Against Heaven: Poems
Kemi Alabi
Graywolf Press, $16 (paper)

Kemi Alabi’s Academy of American Poets prize-winning debut collection is blasphemous. And that’s good news. The book answers generations of spiritual violence and threatened damnation with reclamation, repopulation, and a redefinition of heaven.

In their grappling with religion, Alabi rejects mass-marketed New Age spirituality. “Prayer in child’s pose” opens unceremoniously with four words: “fuck your rose quartz!” They are here for a more visceral reason: Alabi makes a head-on assault against Christianity, but also against the dominant theology of capitalism. For example, in “A Financial Planner Asks about My Goals, or Golden Shovel with Cardi B’s ‘Money’” (pause. because the very title is a revelation), the speaker rejects financial salvation as emphatically as they have rejected religious salvation.

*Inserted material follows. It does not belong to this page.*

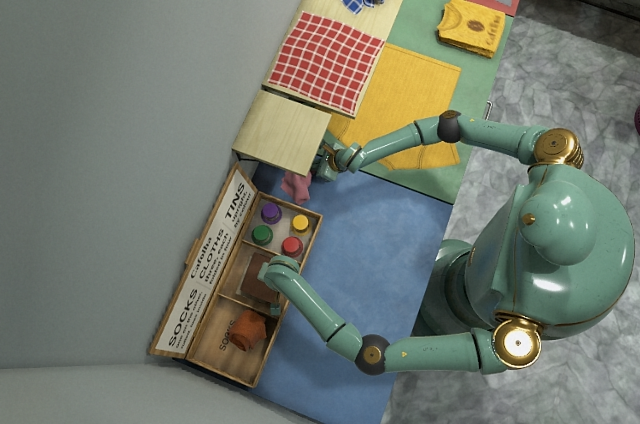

Eden becomes the “ripe land of no bills” where we can revel with “sauce slicked back-to-front.”

One of my favorite moments in the collection is when Alabi comes for Just For Me, a well-marketed set of beauty products promising to make the hair of Black girls more “manageable.” “Soft & Beautiful Just for Me Relaxer, No-Lye Conditioning Creme, Children’s Regular” takes the form of the beauty product box, with sections broken into the directions, the ingredients, the warning, and the further directions. Moving from couplets that describe the violence against Black hair, to chemical couplets based on each of the ingredients in the mixture, Alabi brings Jesus and Osun into the mixture, warning us: “A child is made of water. A Black girl, / open flame.” They move from marketing copy to the core aquatic question: “What was the Atlantic / before it became a graveyard?”

This poem is particularly haunting, partially because I can still hear the Just For Me jingle in my own head. The sting of identifying with an innocent-sounding corporate wish that I not be who I am. That it would be a gift to be free from my wildness, my thickness, my strength. And isn’t so much of this in our heads? Hopefully not the residue of childhood haircare chemical warfare, though in my case that may be true, but all the directions, ingredients, and warnings that I need to unlearn—“the cop in your head and your heart,” in the words of queer activist Tourmaline that Alabi uses as the first epigraph to this collection.

In “Eulogy for the Voice in My Head,” Alabi opens with the phrase found in many eulogies, “He died as he lived.” And how did that voice live? Like the one within so many of us, “whipping me from the inside.” That whip is a main character in the book, or at least a main accessory in the life of “the lion tamer’s daughter” who recurs in poems that open four of the book’s sections. The whip, reclaimed, recalls the cat-o’-nine-tails used by conceptual artist Lorraine O’Grady’s gallery-crashing persona Mlle Bourgeoise Noire—except that Alabi’s whip is much queerer, rewilds violence itself. Is the whip the self-policing impulse, or the memory of abuse, or the desired BDSM awakening? It is all of these. Exceeding the leonine, exceeding pride, exceeding taming, transforming daughterness.

All of that. Which is to say this collection is so much. Flamboyance, blooming, polyamory, worthy of Audre Lorde’s idea of the erotic, worthy of Tourmaline’s abolition, in the lineage of Marsha P. Johnson’s million uses for flowing. This collection is a space of flowering. It sprawls across the page. Takes up space. Acknowledges the space between the excesses of affirmations we crave and create. The first poem is “How to Fornicate,” for God’s sake. And don’t think I don’t see the reference to June Jordan’s “Poem about my Rights.”

Against heaven is an erotic posture: against as in directly up against, against as in close, against as in leaning with so much intimacy you will fall.

Two of the collection’s most visually striking poems, printed in white characters against a black background, are erasure poems—what Alabi calls “blackout” poems—based on news articles, and in these the poet claims their right to revise an existing text through blanks. But the collection is strongest in its excess, its bloom, its unapologetic multiplicity to rewild Earth (I concede that using multiple forms, including erasure or blackout, is one way the collection approaches polyamory). Erasure is, after all, a kind of hexing, and Alabi has already convinced me that it wouldn’t be worth the bother to “hex the president.” There is only so much pleasure in our clever critique. Alabi is right: “our bloom game too strong.”

Which only means that while I agree with what Alabi would remove, erase, highlight, and point out, my lust is for what Alabi would plant, would nurture, until it filled our mouths, our eyes, our ears, and our futures. More poems, I hope.